There were hidden controls under the desk in the office that Cabrillo could use in a variety of situations.

One of them summoned Eddie Seng, who’d been standing by to play the role of an ill-fated engineer, and activated a pump in the plumbing below the nonworking toilet. The pump made the commode erupt like a volcano. Chemicals added to the water furthered the illusion by creating a noxious smell.

“Ensign Ghami wanted to play Sherlock Holmes and have a look around. I had to discourage him,” Cabrillo said to Max Hanley, vice president of the Corporation, of which Juan was the chairman.

“Think they’ll come back?”

“If we’re here in the morning you can bank on it.”

“Then I guess we should make sure we’re not,” Hanley replied with a devilish look in his eye.

The two men entered the superstructure. Juan led them to a utility closet packed with mops, broom, and cleaning supplies that apparently had never been used. He worked the handles of a slop sink as though he was dialing a safe. There was a distinct click, and the back wall popped open to reveal a richly carpeted hallway beyond. Gone were the utilitarian metal walls and cheap linoleum. The hallway was paneled with dark mahogany, and chandeliers along the ceiling provided warm light.

Like the disguise Cabrillo had donned to fool the Iranian Navy, the Norego wasn’t what she seemed. In fact, that wasn’t even her name. By transposing the metal letters held to her bow and stern by magnets, the crew had created the Norego from her real name, Oregon.

Built originally as a lumber carrier, the vessel had plied the Pacific for nearly two decades, hauling Canadian and American timber to Japan and the other Asian markets.
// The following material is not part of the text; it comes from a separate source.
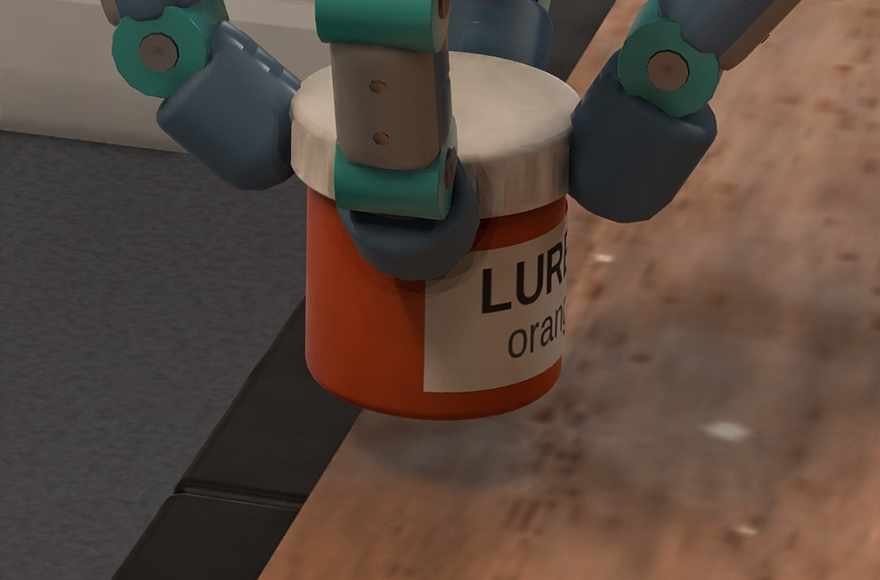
The eleven-thousand-ton freighter had served her owners admirably, but the ravages of time were getting to her. As with any older ship, she was nearing the end of her useful life. Her hull was starting to corrode, and her engines no longer worked as efficiently as when they were new. The owners placed advertisements in maritime trade magazines that they were interested in selling her for scrap, knowing their once-proud flagship would fetch a few dollars per ton.
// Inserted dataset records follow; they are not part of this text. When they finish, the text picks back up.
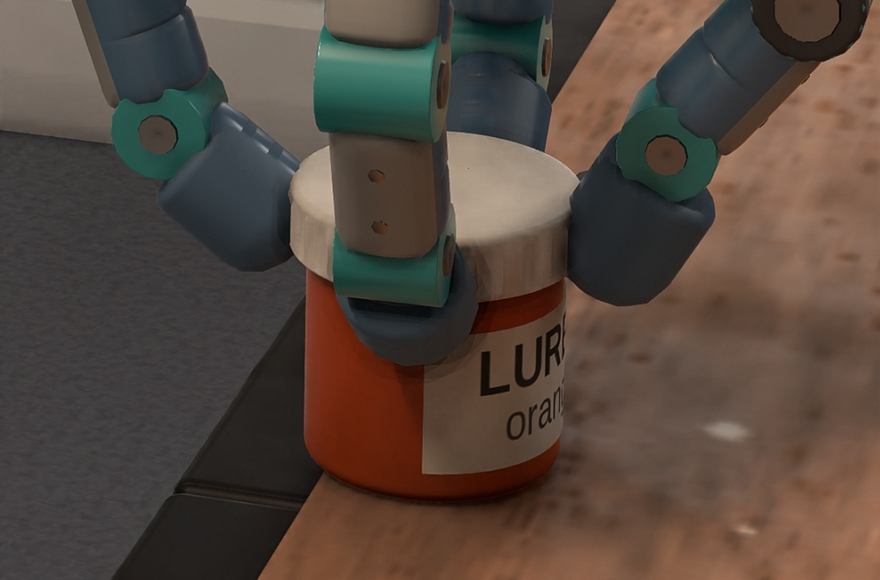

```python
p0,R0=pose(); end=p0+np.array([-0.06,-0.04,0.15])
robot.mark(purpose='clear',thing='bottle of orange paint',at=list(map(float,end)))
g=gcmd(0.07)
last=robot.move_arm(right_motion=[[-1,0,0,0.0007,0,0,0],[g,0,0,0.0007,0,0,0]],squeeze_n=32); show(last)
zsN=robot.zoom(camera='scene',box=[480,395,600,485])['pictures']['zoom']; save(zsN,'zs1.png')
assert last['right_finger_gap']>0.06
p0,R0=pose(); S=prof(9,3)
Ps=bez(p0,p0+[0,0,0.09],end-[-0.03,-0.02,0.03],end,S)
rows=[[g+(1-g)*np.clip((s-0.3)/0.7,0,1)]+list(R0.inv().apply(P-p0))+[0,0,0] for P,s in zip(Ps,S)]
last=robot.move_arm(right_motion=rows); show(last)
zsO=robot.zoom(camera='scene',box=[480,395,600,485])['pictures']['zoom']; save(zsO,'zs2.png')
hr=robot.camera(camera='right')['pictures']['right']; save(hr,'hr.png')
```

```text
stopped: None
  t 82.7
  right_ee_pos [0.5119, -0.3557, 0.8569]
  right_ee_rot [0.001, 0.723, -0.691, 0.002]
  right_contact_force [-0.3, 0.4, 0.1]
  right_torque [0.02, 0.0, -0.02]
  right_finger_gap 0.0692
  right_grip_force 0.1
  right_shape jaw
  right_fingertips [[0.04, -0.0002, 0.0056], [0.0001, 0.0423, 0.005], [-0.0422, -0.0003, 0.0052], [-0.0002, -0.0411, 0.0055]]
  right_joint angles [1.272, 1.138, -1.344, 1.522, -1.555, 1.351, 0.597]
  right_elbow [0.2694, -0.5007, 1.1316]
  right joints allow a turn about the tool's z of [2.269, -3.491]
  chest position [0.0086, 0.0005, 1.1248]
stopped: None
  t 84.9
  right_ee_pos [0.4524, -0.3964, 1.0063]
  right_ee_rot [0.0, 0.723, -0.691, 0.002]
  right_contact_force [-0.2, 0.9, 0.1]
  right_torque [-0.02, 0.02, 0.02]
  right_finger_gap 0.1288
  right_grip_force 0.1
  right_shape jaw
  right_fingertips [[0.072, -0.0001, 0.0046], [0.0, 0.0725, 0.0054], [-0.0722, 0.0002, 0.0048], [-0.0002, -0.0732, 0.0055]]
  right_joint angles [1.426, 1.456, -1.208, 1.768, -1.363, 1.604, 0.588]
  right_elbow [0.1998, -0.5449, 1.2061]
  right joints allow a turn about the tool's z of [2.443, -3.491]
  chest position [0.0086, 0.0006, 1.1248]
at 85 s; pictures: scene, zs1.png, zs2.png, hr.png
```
At the time, Juan Cabrillo was starting the Corporation, and he needed a ship of some kind. He’d visited ports all over the globe, looking for the right one. When he saw pictures of the lumber hauler, he knew he’d found his freighter. He’d been forced to bid against three breaker yards, but he still managed to buy the vessel for far less than had he purchaced a newer ship. He had no interest whatsoever with the vessel’s cargo-hauling abilities. He wanted her for her anonymity.

The Oregon then spent the better part of six months in a covered dry dock in Vladivostok, going through the most radical refit in history. Without changing her outward appearance, the vessel was completely gutted. Her old diesel engines were replaced with the latest cutting-edge power plants. Using a process called magnetohydrodynamics, the engines employed supercooled magnets to strip naturally occurring free electrons from seawater to produce a near-limitless amount of electricity. That power was then fed into four aqua pulse jets that pushed water through a pair of gleaming vectored-thrust drive tubes at tremendous force. The technology had been tried on only a few vessels, and since the fire on an MHD-driven cruise ship called the Emerald Dolphin it had been banished back to laboratories and scale models.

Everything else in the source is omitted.